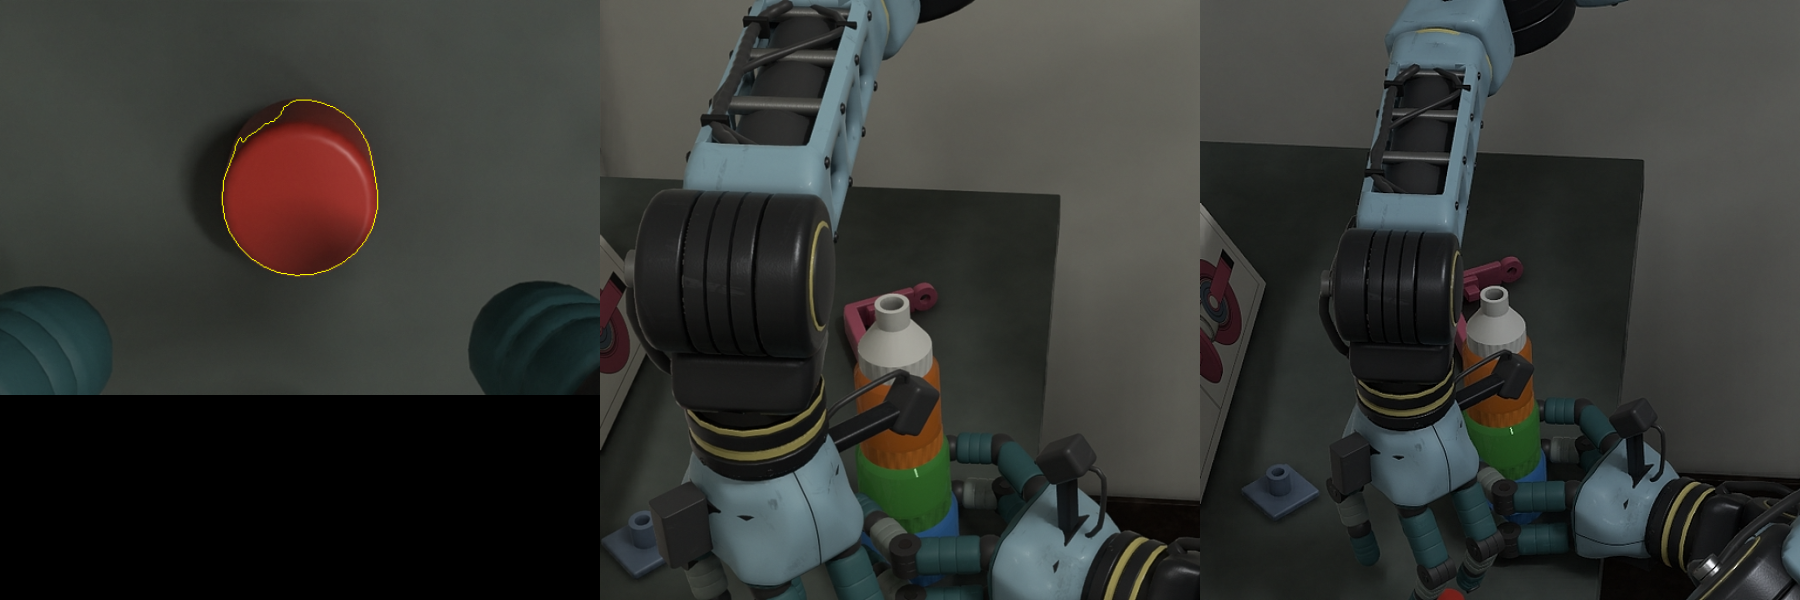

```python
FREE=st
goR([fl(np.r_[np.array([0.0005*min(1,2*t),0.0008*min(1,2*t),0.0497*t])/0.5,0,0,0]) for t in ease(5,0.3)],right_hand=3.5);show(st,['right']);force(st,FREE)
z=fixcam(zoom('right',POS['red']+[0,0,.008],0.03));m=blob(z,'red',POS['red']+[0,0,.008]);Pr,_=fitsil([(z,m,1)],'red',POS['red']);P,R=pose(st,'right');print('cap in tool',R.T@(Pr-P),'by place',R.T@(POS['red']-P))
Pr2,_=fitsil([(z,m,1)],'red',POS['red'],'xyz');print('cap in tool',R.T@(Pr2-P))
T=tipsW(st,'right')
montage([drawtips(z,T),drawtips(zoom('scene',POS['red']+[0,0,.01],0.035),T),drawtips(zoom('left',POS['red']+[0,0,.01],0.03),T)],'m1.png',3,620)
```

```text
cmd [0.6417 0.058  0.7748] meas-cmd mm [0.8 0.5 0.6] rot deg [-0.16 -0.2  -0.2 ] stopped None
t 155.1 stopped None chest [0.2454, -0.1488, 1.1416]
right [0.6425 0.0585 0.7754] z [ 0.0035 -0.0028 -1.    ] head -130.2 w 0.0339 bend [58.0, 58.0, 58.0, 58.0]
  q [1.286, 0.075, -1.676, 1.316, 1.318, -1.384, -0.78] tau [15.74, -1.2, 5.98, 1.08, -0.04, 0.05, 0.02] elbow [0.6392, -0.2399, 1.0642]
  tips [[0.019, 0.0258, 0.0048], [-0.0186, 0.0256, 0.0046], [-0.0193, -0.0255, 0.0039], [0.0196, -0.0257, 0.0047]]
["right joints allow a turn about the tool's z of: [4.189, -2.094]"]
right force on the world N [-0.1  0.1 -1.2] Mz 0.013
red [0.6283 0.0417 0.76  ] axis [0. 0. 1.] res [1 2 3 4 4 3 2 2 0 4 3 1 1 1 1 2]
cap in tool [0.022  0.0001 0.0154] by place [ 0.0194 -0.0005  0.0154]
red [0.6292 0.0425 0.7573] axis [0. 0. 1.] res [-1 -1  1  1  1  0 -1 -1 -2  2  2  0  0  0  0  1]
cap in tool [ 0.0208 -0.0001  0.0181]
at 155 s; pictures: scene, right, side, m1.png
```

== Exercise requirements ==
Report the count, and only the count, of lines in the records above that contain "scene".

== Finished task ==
2